Later that day, the portrait was dedicated in a service in the cathedral’s crypt, titled “Remember, Reflect, Resolve,” near the site where Shepard’s ashes were interred in 2018, 20 years after his death.
Matthew Wayne Shepard (1976-1998) was a gay student at the University of Wyoming when he was attacked and tied to a fence in a field outside of Laramie, Wyo., and left to die. Five days later, he succumbed to his injuries at the age of 21. In 2009, the Matthew Shepard Foundation was instrumental in the passage of the Matthew Shepard and James Byrd, Jr.
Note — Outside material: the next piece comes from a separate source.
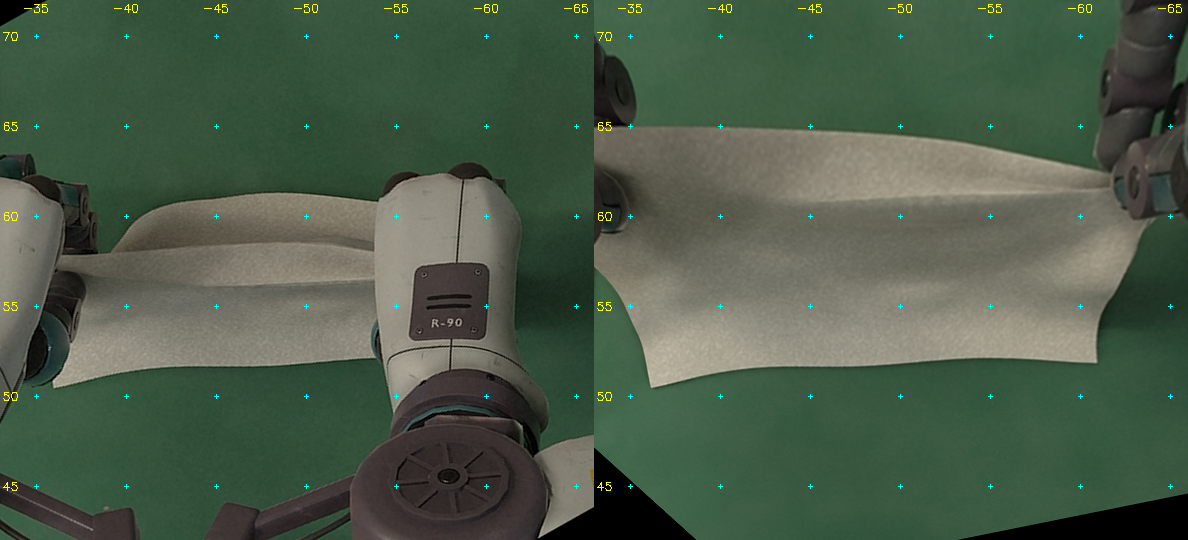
Hate Crimes Prevention Act, the first federal hate crime statue to expand the protected classes to include a victim’s sexual orientation, gender identity or disability. His final resting place is marked with a plaque in St. Joseph’s Chapel, dedicated in December 2019.
Shepard, an Episcopalian, had often served as an acolyte at St. Mark’s Episcopal Church in Casper, Wyo., where his funeral would eventually be held. While attending the University of Wyoming, he was involved with the school’s Canterbury Club and a student LGBTQ+ group, according to an Episcopal News Service story.
A longtime supporter of the full inclusion of lesbian, gay, bisexual and transgender people in the life of the church, the Cathedral considers LGBTQ equality one of the great civil rights issues of the 21st century. The Cathedral hosted its first same-sex wedding in 2010 and welcomed its first transgender preacher to the Canterbury Pulpit in 2014.